Concerning the lipids, it's interesting to me that my tests last fall 
weren't worse.  My weight was back up.  I'm older.  I had been eating 
SAD with a kind of vaguely lowcarb emphasis (i.e., I never went back to 
eating bread, for example, unless it was a pizza crust.  And I didn't 
bother with sweets.) for a couple of years.  And yet my HDL of 55 was 
*higher* than in '98 after a year of pretty strict paleo.  My TG was 
higher too, but not astronomically.  My LDL was a bit lower.  I don't 
know what my Hba1c was in '98; wish I did.  Maybe I can dig up the 
actual lab report somewhere.  It's probably on there; I just wasn't 
paying much attention to BG issues then.

> The two people I know whose LDL went up on a NeanderThin-type diet didn't
> stick with it, so I wasn't sure if that was a permanent or temporary
> phenomena. Your experience suggests it might be temporary for at least some
> people, though one case is not solid evidence. It looks like if you had
> tweaked the diet a bit by reducing SFA's you might have achieved fairly
> healthy numbers in another year or so, and even with the high SFA levels
> your numbers were beginning to improve significantly.
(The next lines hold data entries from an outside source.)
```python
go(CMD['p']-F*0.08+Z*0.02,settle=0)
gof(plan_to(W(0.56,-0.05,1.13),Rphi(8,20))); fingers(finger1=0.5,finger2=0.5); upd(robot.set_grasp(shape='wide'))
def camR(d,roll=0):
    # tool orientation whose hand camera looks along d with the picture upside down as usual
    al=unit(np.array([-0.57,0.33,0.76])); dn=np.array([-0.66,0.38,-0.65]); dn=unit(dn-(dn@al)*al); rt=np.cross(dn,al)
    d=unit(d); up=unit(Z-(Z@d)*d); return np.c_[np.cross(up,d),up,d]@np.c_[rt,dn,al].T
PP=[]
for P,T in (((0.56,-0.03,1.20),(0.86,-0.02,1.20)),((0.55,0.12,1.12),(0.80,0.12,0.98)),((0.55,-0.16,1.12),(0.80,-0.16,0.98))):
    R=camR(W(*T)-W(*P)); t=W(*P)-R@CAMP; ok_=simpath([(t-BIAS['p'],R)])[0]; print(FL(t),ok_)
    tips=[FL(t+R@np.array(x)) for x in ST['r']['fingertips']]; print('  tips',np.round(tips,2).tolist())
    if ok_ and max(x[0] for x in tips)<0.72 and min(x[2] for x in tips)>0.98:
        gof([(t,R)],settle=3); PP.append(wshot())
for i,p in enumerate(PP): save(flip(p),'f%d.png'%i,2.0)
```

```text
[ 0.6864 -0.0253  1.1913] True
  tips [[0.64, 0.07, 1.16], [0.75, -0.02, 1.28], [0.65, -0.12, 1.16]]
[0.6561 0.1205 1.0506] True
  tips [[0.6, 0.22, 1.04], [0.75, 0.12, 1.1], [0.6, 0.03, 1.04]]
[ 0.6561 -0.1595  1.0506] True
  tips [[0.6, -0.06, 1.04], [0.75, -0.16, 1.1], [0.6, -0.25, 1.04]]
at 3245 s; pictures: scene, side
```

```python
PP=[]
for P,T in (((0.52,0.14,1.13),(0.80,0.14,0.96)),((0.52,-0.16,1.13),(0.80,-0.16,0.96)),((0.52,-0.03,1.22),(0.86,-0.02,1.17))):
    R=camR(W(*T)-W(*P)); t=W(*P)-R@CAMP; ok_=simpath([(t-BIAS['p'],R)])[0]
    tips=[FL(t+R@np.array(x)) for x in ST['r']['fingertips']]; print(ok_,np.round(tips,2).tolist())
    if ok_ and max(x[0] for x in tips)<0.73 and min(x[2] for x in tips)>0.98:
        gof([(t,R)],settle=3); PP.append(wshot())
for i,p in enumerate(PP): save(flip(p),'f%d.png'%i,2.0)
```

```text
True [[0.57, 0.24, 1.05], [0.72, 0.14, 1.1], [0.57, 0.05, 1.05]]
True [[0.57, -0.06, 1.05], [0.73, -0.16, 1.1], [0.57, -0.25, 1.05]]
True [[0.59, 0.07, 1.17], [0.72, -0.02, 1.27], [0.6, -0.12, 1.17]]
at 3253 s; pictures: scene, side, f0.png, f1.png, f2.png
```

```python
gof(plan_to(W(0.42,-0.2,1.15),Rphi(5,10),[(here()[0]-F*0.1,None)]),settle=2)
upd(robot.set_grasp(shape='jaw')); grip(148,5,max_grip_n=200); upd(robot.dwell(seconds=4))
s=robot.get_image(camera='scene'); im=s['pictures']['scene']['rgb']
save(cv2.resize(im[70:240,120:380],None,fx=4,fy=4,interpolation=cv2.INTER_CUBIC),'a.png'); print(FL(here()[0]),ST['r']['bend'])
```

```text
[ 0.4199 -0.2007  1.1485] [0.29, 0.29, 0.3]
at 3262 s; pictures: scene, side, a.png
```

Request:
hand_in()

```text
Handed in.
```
One case is not evidence, except as it concerns that one individual!  My 
belief is that the LDL rise in response to dietary SFA is indeed 
temporary for a lot of people, particularly if the reason for the 
increased SFA is a sharp reduction in carbs, as opposed to just eating a 
greater proportion of SFA in a high-carb diet.  So many clinical studies 
of SFA and LDL are just a few months in duration, and they involve 
*replacement* of MFA and PUFA by SFA in "normal" (i.e., high carb) 
diets.  Then these studies are used as "evidence" that lowcarb diets 
cause longterm "dangerous" changes in LDL.  Wolfgang Lutz followed 
patients for years and charted cholesterol levels as he put them on his 
72g lowcarb program.  He documented a common rise in cholesterol, 
followed by a drop to about what it was to start with, or lower 
(especially in younger people it would go lower).

My hypothesis is that combining very lowcarb, near-paleo, with daily IF 
will change these numbers more dramatically than lowcarb or paleo alone 
ever did.  We'll see in a few months if I'm right.